Category: Culture

  • Learning to See

    How you learn to see
    The hope eternally
    When you’re sure to leave
    Oh, leave at last
    — The Avett Brothers, Morning Song

    This blog post is being written exactly one hour later than normal, and yet at the same time as yesterday. Someone’s idea of daylight savings time flips the clock forward or backward in their respective seasons, and we all wonder why. Like most foolish rituals, it sticks because some people don’t like change. So here we are once again, changing the clocks and the morning ritual of writing before the madness of the day. What time is it really? It’s time to let go of what was.

    Lately the house has experienced changes. As the days grow longer, the communal vibe felt around the holidays fades further from memory. We often don’t stop our own scramble through the days long enough to feel the changes. Work and family commitments, a relentless winter and the rapidity of a finite life hold our attention. The day-to-day routine feels the same, but there are subtle changes.

    The dog, normally walking effervescent joy, has a look in her eyes that says something is off. Her appetite is off, her walks are more distracted. Something has changed in her mind. And then there’s the cat, normally a little ball of hate around the dog anyway, she’s gone out of her way to express it lately. Is the dog being bullied by the cat? Are they both feeling scarcity of attention and expressing it through their interaction with each other? When exactly did I become a pet psychiatrist? Pets react to change just as we humans do. They’re usually at least one paw ahead of us.

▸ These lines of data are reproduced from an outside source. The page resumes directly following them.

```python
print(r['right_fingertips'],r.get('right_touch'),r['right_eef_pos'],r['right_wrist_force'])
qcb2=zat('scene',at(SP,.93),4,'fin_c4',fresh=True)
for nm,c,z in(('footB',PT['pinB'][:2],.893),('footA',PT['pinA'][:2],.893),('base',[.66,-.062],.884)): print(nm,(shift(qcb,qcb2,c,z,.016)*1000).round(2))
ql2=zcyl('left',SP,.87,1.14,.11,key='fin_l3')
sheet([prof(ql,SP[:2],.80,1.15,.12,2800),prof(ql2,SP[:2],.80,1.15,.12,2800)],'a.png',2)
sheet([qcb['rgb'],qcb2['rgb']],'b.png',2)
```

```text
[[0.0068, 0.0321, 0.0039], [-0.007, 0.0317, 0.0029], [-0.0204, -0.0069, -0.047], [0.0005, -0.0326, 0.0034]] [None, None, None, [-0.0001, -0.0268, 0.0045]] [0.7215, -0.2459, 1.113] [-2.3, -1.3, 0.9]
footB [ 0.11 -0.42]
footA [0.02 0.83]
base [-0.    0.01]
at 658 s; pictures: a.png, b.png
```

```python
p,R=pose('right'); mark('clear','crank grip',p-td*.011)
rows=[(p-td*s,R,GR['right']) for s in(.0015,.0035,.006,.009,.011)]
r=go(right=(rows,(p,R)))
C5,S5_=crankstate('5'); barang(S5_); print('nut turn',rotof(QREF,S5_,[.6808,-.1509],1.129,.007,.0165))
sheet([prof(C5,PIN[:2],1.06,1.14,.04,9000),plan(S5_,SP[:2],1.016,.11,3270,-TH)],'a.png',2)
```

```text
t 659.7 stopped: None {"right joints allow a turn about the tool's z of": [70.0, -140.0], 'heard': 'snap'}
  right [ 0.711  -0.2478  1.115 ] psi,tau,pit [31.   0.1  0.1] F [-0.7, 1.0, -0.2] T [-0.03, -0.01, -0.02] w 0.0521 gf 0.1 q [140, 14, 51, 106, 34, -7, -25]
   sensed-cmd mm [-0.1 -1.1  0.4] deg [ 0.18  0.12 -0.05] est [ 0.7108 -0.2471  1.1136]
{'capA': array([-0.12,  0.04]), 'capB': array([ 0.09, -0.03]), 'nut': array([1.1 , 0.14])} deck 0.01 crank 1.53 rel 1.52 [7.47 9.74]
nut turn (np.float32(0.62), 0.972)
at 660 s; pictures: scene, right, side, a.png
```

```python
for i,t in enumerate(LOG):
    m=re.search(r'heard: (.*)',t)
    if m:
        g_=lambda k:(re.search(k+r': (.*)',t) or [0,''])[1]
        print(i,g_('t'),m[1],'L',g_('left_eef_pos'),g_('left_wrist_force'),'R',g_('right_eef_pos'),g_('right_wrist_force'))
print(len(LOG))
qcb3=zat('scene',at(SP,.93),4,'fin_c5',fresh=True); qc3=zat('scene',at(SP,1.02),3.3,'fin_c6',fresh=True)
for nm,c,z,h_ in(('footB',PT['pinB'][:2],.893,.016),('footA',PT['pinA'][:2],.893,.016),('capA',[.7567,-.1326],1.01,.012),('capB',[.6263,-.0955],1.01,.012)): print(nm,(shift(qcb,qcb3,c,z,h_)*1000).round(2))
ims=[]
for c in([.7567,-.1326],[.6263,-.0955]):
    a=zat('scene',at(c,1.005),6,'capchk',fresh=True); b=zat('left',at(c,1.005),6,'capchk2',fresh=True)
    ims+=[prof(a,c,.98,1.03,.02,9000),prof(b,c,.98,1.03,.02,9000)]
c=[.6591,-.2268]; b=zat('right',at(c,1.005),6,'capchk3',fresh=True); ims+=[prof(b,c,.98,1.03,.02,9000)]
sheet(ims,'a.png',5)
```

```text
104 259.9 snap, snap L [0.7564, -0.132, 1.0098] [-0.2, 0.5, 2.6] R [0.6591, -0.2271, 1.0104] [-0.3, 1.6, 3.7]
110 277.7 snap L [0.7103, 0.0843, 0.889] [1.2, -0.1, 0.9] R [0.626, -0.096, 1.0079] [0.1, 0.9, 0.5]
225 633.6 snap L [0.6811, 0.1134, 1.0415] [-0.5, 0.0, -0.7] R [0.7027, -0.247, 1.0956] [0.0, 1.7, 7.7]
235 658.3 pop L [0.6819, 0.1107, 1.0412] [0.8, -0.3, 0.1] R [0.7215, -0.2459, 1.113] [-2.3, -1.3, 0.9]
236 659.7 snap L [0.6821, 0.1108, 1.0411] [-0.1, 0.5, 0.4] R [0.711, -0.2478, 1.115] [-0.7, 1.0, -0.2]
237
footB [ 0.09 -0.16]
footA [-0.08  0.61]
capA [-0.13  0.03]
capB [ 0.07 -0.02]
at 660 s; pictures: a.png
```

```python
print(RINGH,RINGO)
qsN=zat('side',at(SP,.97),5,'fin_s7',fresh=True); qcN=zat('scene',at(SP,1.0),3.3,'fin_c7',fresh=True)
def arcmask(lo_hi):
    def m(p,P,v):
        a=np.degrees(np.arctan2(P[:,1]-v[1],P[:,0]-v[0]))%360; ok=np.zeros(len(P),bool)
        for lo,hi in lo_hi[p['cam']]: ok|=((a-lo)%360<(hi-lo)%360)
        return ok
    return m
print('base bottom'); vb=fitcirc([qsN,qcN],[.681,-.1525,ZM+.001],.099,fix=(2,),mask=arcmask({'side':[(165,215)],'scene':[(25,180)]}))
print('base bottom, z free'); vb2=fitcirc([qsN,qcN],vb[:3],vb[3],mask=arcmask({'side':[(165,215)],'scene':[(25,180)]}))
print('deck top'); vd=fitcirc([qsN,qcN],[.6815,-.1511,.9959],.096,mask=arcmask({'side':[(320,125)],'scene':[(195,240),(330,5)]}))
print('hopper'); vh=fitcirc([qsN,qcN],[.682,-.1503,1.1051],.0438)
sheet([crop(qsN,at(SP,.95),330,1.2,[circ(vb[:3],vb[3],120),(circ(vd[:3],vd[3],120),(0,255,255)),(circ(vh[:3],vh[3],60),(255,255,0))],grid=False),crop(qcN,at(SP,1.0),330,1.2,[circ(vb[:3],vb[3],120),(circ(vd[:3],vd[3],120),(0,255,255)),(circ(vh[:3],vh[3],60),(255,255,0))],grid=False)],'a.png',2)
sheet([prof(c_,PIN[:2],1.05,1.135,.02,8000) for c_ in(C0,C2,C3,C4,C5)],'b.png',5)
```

    There are forces larger than ourselves at work in the universe. Take that to mean whatever you want it to mean in your own march to infinity, but to me, some measure of hope begins with stepping away from the self and connecting with others. We are here on this brief dance through time together. Tell me, what do we really see? The changes are within us, seeking expression in the time we are given. Life goes on, and so to must we. One subtle step towards the infinite after the other.

  • Break It Down

    “If you repeated what you did today 365 more times, will you be where you want to be next year?” — Kevin Kelly, Excellent Advice for Living

    This week I experienced something called Instrument-Assisted Soft Tissue Mobilization (IASTM), which is a fancy way of saying a highly-trained physical therapist used a chunk of metal to scrape my leg to what felt like a bloody pulp. It turned out there was no blood, just the breaking up of scar tissue accumulated over many stubborn years of telling myself that my ankle would just get better on its own. This procedure helps undo what’s been done through micro-trauma to the scarred areas. It turns out those micro-traumas create a bit of state change in the recipient. Ouch. But also, revelation.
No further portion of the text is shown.